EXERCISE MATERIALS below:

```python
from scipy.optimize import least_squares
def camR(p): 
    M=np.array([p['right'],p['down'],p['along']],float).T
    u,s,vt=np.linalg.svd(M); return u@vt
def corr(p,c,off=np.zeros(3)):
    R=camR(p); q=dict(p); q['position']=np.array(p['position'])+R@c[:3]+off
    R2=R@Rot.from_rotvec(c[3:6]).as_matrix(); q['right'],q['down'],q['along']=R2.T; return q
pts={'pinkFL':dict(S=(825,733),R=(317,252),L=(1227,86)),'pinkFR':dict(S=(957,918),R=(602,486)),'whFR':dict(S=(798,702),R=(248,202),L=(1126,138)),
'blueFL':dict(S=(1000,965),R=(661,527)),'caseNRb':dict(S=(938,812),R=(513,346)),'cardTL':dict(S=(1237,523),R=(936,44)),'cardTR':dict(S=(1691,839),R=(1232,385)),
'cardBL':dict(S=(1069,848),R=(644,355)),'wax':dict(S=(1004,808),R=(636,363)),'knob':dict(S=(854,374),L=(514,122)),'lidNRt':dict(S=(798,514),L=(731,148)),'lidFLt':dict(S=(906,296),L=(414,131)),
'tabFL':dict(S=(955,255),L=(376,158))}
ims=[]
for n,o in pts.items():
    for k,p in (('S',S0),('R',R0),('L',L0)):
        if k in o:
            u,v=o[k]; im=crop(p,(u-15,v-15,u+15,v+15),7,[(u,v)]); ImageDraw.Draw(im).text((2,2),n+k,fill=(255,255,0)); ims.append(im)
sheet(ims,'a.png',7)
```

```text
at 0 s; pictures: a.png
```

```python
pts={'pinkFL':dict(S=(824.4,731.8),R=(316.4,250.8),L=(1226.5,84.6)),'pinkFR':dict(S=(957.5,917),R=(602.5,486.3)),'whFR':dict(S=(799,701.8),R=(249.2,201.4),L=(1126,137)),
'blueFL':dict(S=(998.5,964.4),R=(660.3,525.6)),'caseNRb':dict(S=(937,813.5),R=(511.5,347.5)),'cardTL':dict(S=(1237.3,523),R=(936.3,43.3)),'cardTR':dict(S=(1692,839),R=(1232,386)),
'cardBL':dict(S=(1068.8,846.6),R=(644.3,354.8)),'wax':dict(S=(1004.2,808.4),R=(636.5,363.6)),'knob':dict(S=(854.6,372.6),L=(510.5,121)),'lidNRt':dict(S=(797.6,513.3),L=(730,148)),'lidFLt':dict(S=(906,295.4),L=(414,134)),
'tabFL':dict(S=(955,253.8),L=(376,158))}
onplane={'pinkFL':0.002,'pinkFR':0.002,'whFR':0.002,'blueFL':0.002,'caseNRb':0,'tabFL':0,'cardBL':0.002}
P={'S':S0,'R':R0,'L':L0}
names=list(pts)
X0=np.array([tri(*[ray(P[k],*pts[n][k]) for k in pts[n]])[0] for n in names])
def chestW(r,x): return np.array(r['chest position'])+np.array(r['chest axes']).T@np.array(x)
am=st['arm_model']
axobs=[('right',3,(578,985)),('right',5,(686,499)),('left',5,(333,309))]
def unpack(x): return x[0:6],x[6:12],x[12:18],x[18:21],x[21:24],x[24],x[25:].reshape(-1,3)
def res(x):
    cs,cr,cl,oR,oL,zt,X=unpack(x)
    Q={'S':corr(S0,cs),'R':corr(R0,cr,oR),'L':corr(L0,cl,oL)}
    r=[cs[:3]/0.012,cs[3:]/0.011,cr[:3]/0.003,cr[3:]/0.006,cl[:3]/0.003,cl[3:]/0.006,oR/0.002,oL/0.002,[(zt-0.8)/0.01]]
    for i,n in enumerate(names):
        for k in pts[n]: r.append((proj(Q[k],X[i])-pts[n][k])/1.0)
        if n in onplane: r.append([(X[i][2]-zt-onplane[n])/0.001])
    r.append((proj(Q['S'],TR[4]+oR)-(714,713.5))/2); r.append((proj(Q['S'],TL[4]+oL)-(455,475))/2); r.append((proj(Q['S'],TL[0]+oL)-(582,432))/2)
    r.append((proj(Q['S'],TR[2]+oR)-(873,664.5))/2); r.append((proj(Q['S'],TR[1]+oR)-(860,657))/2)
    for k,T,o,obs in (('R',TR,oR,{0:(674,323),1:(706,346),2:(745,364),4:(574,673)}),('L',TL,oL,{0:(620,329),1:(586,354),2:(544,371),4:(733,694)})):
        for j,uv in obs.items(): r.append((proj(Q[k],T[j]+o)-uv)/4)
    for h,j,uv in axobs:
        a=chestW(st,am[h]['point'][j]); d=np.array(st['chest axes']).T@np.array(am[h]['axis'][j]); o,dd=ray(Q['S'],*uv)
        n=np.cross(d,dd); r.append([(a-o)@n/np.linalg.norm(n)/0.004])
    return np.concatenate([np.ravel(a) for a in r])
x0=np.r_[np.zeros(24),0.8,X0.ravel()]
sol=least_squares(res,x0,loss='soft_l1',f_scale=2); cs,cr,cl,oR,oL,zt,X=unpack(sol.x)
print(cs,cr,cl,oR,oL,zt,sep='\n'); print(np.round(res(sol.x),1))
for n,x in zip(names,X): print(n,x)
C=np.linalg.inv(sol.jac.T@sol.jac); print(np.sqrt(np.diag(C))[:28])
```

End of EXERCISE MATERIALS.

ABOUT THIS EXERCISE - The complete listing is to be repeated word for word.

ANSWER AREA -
```python
from scipy.optimize import least_squares
def camR(p): 
    M=np.array([p['right'],p['down'],p['along']],float).T
    u,s,vt=np.linalg.svd(M); return u@vt
def corr(p,c,off=np.zeros(3)):
    R=camR(p); q=dict(p); q['position']=np.array(p['position'])+R@c[:3]+off
    R2=R@Rot.from_rotvec(c[3:6]).as_matrix(); q['right'],q['down'],q['along']=R2.T; return q
pts={'pinkFL':dict(S=(825,733),R=(317,252),L=(1227,86)),'pinkFR':dict(S=(957,918),R=(602,486)),'whFR':dict(S=(798,702),R=(248,202),L=(1126,138)),
'blueFL':dict(S=(1000,965),R=(661,527)),'caseNRb':dict(S=(938,812),R=(513,346)),'cardTL':dict(S=(1237,523),R=(936,44)),'cardTR':dict(S=(1691,839),R=(1232,385)),
'cardBL':dict(S=(1069,848),R=(644,355)),'wax':dict(S=(1004,808),R=(636,363)),'knob':dict(S=(854,374),L=(514,122)),'lidNRt':dict(S=(798,514),L=(731,148)),'lidFLt':dict(S=(906,296),L=(414,131)),
'tabFL':dict(S=(955,255),L=(376,158))}
ims=[]
for n,o in pts.items():
    for k,p in (('S',S0),('R',R0),('L',L0)):
        if k in o:
            u,v=o[k]; im=crop(p,(u-15,v-15,u+15,v+15),7,[(u,v)]); ImageDraw.Draw(im).text((2,2),n+k,fill=(255,255,0)); ims.append(im)
sheet(ims,'a.png',7)
```

```text
at 0 s; pictures: a.png
```

```python
pts={'pinkFL':dict(S=(824.4,731.8),R=(316.4,250.8),L=(1226.5,84.6)),'pinkFR':dict(S=(957.5,917),R=(602.5,486.3)),'whFR':dict(S=(799,701.8),R=(249.2,201.4),L=(1126,137)),
'blueFL':dict(S=(998.5,964.4),R=(660.3,525.6)),'caseNRb':dict(S=(937,813.5),R=(511.5,347.5)),'cardTL':dict(S=(1237.3,523),R=(936.3,43.3)),'cardTR':dict(S=(1692,839),R=(1232,386)),
'cardBL':dict(S=(1068.8,846.6),R=(644.3,354.8)),'wax':dict(S=(1004.2,808.4),R=(636.5,363.6)),'knob':dict(S=(854.6,372.6),L=(510.5,121)),'lidNRt':dict(S=(797.6,513.3),L=(730,148)),'lidFLt':dict(S=(906,295.4),L=(414,134)),
'tabFL':dict(S=(955,253.8),L=(376,158))}
onplane={'pinkFL':0.002,'pinkFR':0.002,'whFR':0.002,'blueFL':0.002,'caseNRb':0,'tabFL':0,'cardBL':0.002}
P={'S':S0,'R':R0,'L':L0}
names=list(pts)
X0=np.array([tri(*[ray(P[k],*pts[n][k]) for k in pts[n]])[0] for n in names])
def chestW(r,x): return np.array(r['chest position'])+np.array(r['chest axes']).T@np.array(x)
am=st['arm_model']
axobs=[('right',3,(578,985)),('right',5,(686,499)),('left',5,(333,309))]
def unpack(x): return x[0:6],x[6:12],x[12:18],x[18:21],x[21:24],x[24],x[25:].reshape(-1,3)
def res(x):
    cs,cr,cl,oR,oL,zt,X=unpack(x)
    Q={'S':corr(S0,cs),'R':corr(R0,cr,oR),'L':corr(L0,cl,oL)}
    r=[cs[:3]/0.012,cs[3:]/0.011,cr[:3]/0.003,cr[3:]/0.006,cl[:3]/0.003,cl[3:]/0.006,oR/0.002,oL/0.002,[(zt-0.8)/0.01]]
    for i,n in enumerate(names):
        for k in pts[n]: r.append((proj(Q[k],X[i])-pts[n][k])/1.0)
        if n in onplane: r.append([(X[i][2]-zt-onplane[n])/0.001])
    r.append((proj(Q['S'],TR[4]+oR)-(714,713.5))/2); r.append((proj(Q['S'],TL[4]+oL)-(455,475))/2); r.append((proj(Q['S'],TL[0]+oL)-(582,432))/2)
    r.append((proj(Q['S'],TR[2]+oR)-(873,664.5))/2); r.append((proj(Q['S'],TR[1]+oR)-(860,657))/2)
    for k,T,o,obs in (('R',TR,oR,{0:(674,323),1:(706,346),2:(745,364),4:(574,673)}),('L',TL,oL,{0:(620,329),1:(586,354),2:(544,371),4:(733,694)})):
        for j,uv in obs.items(): r.append((proj(Q[k],T[j]+o)-uv)/4)
    for h,j,uv in axobs:
        a=chestW(st,am[h]['point'][j]); d=np.array(st['chest axes']).T@np.array(am[h]['axis'][j]); o,dd=ray(Q['S'],*uv)
        n=np.cross(d,dd); r.append([(a-o)@n/np.linalg.norm(n)/0.004])
    return np.concatenate([np.ravel(a) for a in r])
x0=np.r_[np.zeros(24),0.8,X0.ravel()]
sol=least_squares(res,x0,loss='soft_l1',f_scale=2); cs,cr,cl,oR,oL,zt,X=unpack(sol.x)
print(cs,cr,cl,oR,oL,zt,sep='\n'); print(np.round(res(sol.x),1))
for n,x in zip(names,X): print(n,x)
C=np.linalg.inv(sol.jac.T@sol.jac); print(np.sqrt(np.diag(C))[:28])
```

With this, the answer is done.